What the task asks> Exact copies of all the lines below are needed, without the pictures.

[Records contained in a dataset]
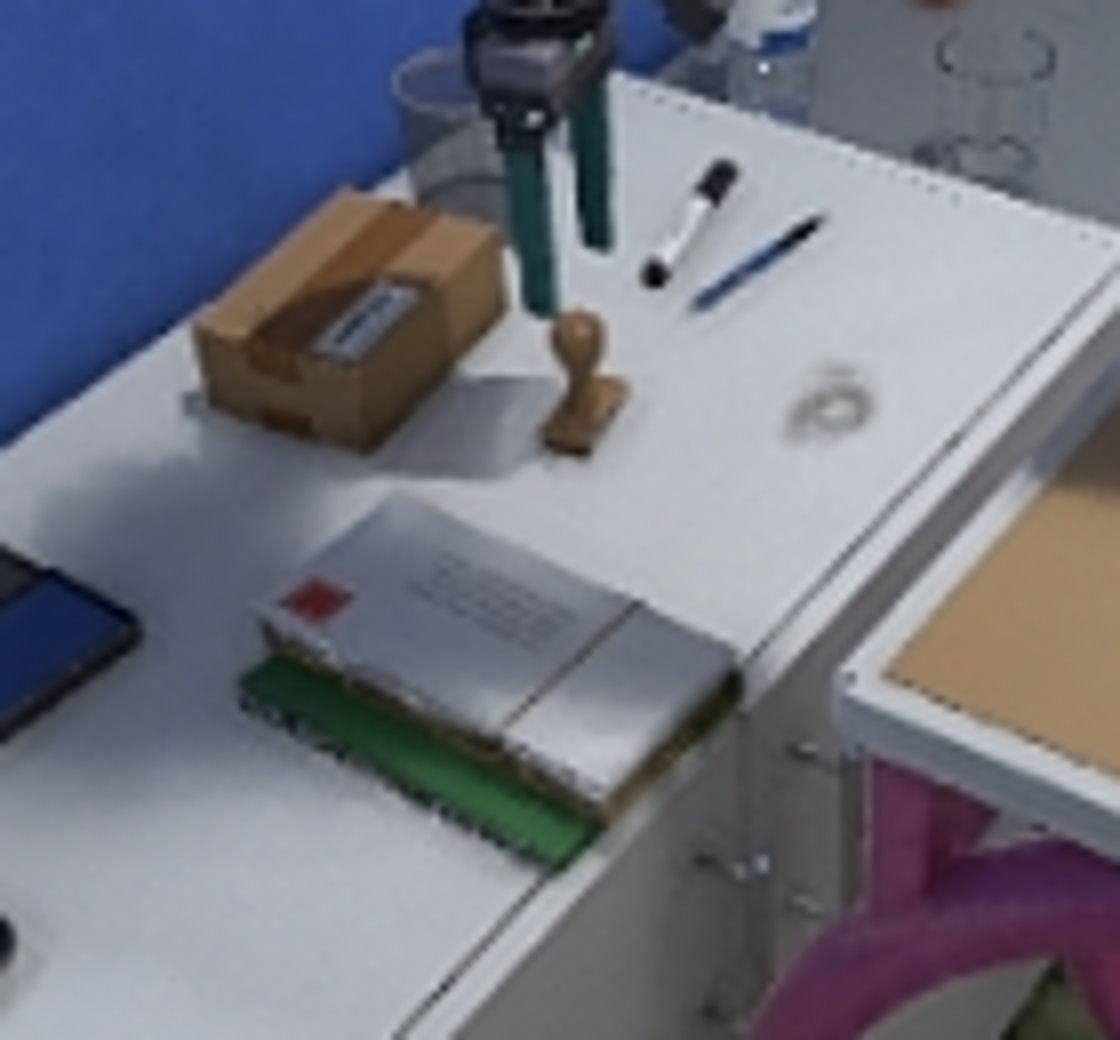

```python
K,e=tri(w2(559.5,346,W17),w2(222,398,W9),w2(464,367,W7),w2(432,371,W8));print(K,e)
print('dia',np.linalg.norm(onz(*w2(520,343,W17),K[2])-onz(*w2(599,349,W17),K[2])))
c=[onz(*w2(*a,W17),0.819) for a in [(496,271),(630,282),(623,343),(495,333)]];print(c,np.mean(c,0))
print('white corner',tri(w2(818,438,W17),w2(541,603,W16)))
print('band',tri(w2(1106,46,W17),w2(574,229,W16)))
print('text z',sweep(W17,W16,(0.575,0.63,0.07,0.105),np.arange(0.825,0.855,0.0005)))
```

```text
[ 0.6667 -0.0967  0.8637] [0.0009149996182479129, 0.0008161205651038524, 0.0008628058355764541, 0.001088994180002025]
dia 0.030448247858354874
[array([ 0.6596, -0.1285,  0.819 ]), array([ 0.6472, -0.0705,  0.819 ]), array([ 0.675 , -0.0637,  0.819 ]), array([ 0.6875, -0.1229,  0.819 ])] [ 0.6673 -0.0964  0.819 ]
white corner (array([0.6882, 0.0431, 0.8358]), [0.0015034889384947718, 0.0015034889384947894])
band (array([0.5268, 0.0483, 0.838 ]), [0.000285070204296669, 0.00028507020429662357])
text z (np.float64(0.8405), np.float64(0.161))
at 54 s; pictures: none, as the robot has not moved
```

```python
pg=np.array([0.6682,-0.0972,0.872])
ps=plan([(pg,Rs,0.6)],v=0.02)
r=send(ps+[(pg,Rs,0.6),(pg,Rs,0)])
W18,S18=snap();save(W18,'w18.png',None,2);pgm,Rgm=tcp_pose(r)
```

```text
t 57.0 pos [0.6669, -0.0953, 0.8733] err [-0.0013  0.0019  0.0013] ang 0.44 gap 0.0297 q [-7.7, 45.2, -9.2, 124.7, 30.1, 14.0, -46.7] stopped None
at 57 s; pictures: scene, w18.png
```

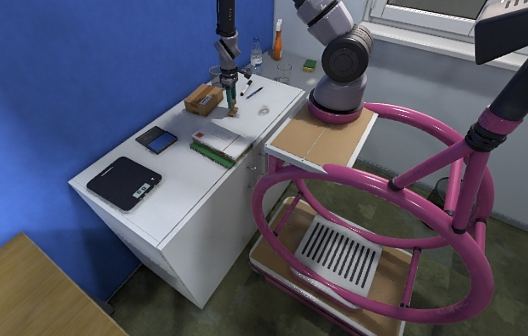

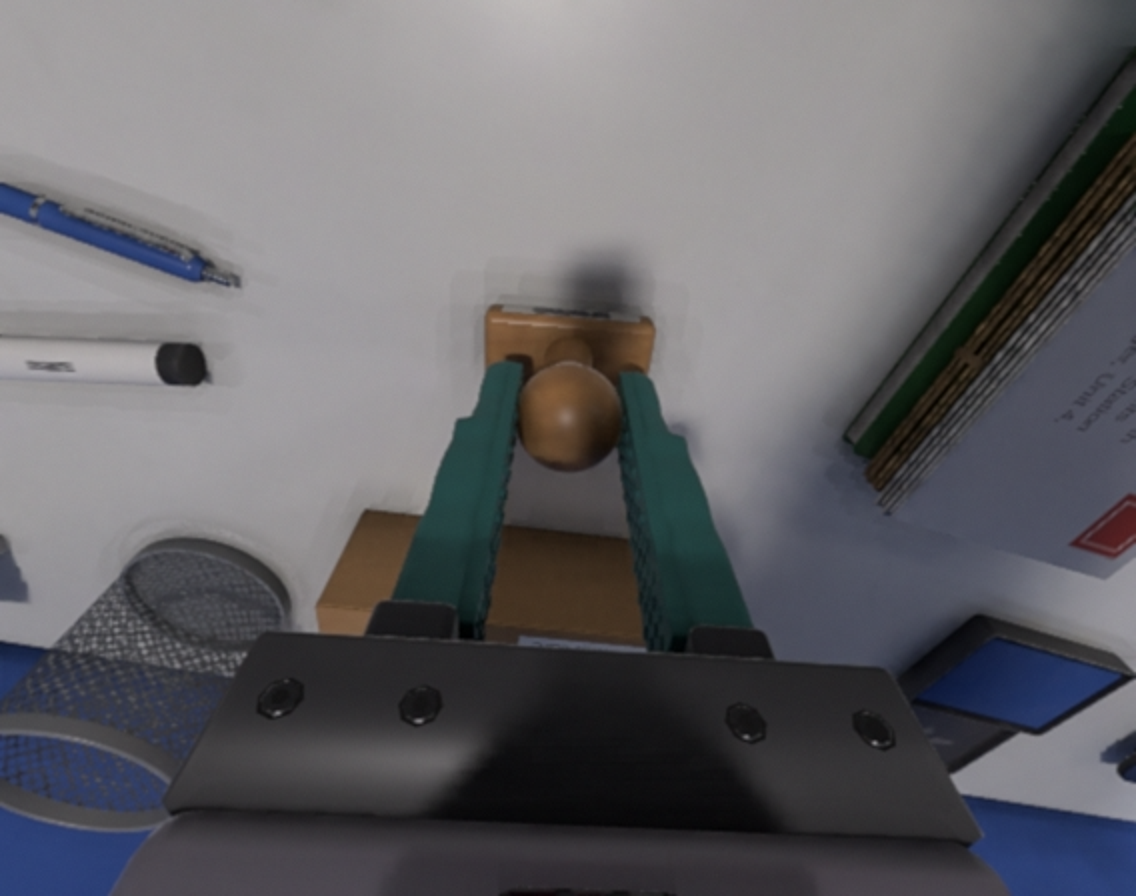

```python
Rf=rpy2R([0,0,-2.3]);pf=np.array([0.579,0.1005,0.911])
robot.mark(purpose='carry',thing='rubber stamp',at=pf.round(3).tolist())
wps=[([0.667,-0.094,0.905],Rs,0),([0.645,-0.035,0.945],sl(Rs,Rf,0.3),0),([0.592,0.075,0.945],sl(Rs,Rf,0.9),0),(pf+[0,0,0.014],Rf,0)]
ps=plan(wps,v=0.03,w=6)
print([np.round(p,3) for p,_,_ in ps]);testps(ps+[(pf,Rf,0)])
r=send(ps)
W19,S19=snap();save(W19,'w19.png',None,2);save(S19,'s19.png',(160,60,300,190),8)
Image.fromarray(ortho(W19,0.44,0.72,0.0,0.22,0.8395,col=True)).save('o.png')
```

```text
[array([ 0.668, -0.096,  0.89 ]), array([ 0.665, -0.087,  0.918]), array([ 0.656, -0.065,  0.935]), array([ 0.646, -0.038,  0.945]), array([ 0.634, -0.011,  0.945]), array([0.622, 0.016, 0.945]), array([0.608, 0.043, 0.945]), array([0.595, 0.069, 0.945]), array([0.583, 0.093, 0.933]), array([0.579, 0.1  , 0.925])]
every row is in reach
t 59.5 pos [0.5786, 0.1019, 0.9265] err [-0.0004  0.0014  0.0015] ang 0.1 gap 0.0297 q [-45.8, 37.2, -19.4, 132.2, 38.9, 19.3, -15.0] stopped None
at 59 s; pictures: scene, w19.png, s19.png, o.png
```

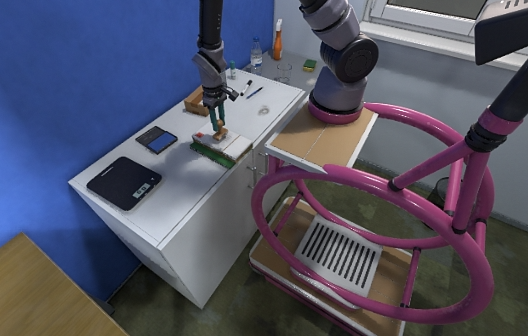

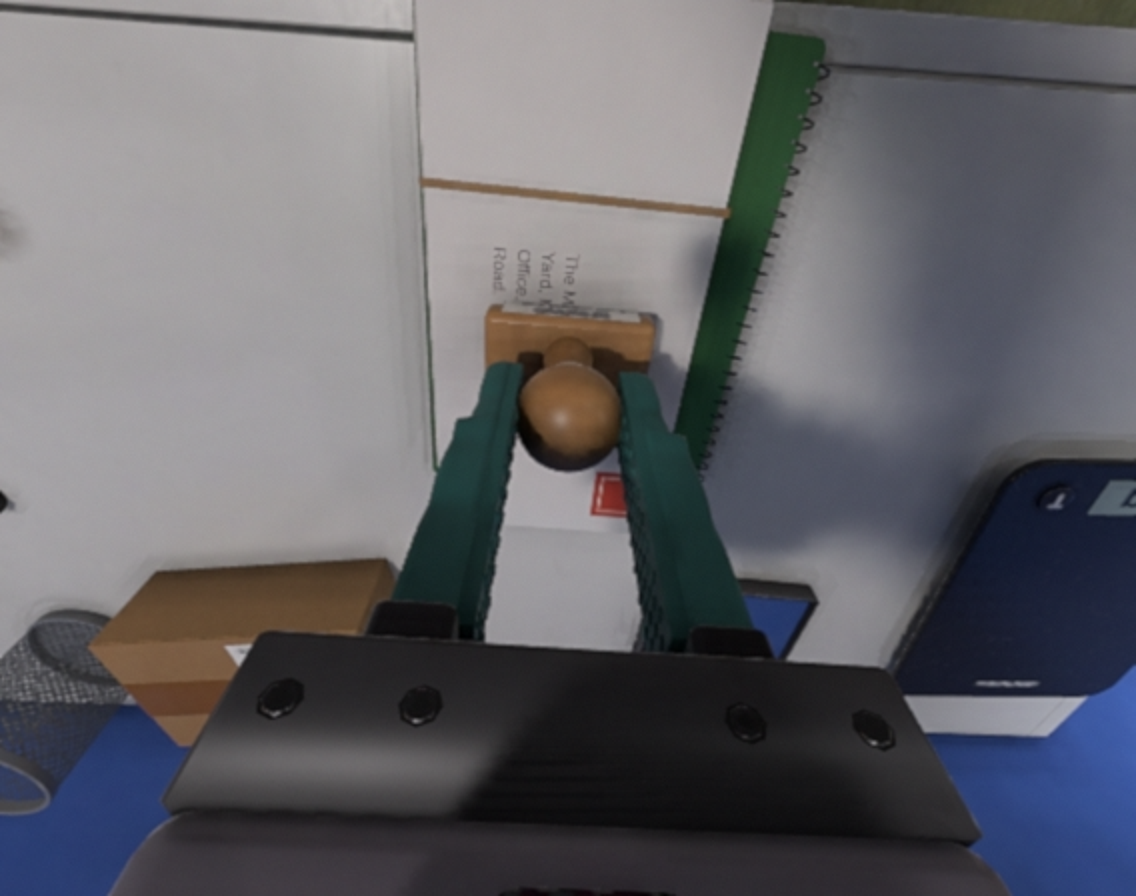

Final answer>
```python
K,e=tri(w2(559.5,346,W17),w2(222,398,W9),w2(464,367,W7),w2(432,371,W8));print(K,e)
print('dia',np.linalg.norm(onz(*w2(520,343,W17),K[2])-onz(*w2(599,349,W17),K[2])))
c=[onz(*w2(*a,W17),0.819) for a in [(496,271),(630,282),(623,343),(495,333)]];print(c,np.mean(c,0))
print('white corner',tri(w2(818,438,W17),w2(541,603,W16)))
print('band',tri(w2(1106,46,W17),w2(574,229,W16)))
print('text z',sweep(W17,W16,(0.575,0.63,0.07,0.105),np.arange(0.825,0.855,0.0005)))
```

```text
[ 0.6667 -0.0967  0.8637] [0.0009149996182479129, 0.0008161205651038524, 0.0008628058355764541, 0.001088994180002025]
dia 0.030448247858354874
[array([ 0.6596, -0.1285,  0.819 ]), array([ 0.6472, -0.0705,  0.819 ]), array([ 0.675 , -0.0637,  0.819 ]), array([ 0.6875, -0.1229,  0.819 ])] [ 0.6673 -0.0964  0.819 ]
white corner (array([0.6882, 0.0431, 0.8358]), [0.0015034889384947718, 0.0015034889384947894])
band (array([0.5268, 0.0483, 0.838 ]), [0.000285070204296669, 0.00028507020429662357])
text z (np.float64(0.8405), np.float64(0.161))
at 54 s; pictures: none, as the robot has not moved
```

```python
pg=np.array([0.6682,-0.0972,0.872])
ps=plan([(pg,Rs,0.6)],v=0.02)
r=send(ps+[(pg,Rs,0.6),(pg,Rs,0)])
W18,S18=snap();save(W18,'w18.png',None,2);pgm,Rgm=tcp_pose(r)
```

```text
t 57.0 pos [0.6669, -0.0953, 0.8733] err [-0.0013  0.0019  0.0013] ang 0.44 gap 0.0297 q [-7.7, 45.2, -9.2, 124.7, 30.1, 14.0, -46.7] stopped None
at 57 s; pictures: scene, w18.png
```



```python
Rf=rpy2R([0,0,-2.3]);pf=np.array([0.579,0.1005,0.911])
robot.mark(purpose='carry',thing='rubber stamp',at=pf.round(3).tolist())
wps=[([0.667,-0.094,0.905],Rs,0),([0.645,-0.035,0.945],sl(Rs,Rf,0.3),0),([0.592,0.075,0.945],sl(Rs,Rf,0.9),0),(pf+[0,0,0.014],Rf,0)]
ps=plan(wps,v=0.03,w=6)
print([np.round(p,3) for p,_,_ in ps]);testps(ps+[(pf,Rf,0)])
r=send(ps)
W19,S19=snap();save(W19,'w19.png',None,2);save(S19,'s19.png',(160,60,300,190),8)
Image.fromarray(ortho(W19,0.44,0.72,0.0,0.22,0.8395,col=True)).save('o.png')
```

```text
[array([ 0.668, -0.096,  0.89 ]), array([ 0.665, -0.087,  0.918]), array([ 0.656, -0.065,  0.935]), array([ 0.646, -0.038,  0.945]), array([ 0.634, -0.011,  0.945]), array([0.622, 0.016, 0.945]), array([0.608, 0.043, 0.945]), array([0.595, 0.069, 0.945]), array([0.583, 0.093, 0.933]), array([0.579, 0.1  , 0.925])]
every row is in reach
t 59.5 pos [0.5786, 0.1019, 0.9265] err [-0.0004  0.0014  0.0015] ang 0.1 gap 0.0297 q [-45.8, 37.2, -19.4, 132.2, 38.9, 19.3, -15.0] stopped None
at 59 s; pictures: scene, w19.png, s19.png, o.png
```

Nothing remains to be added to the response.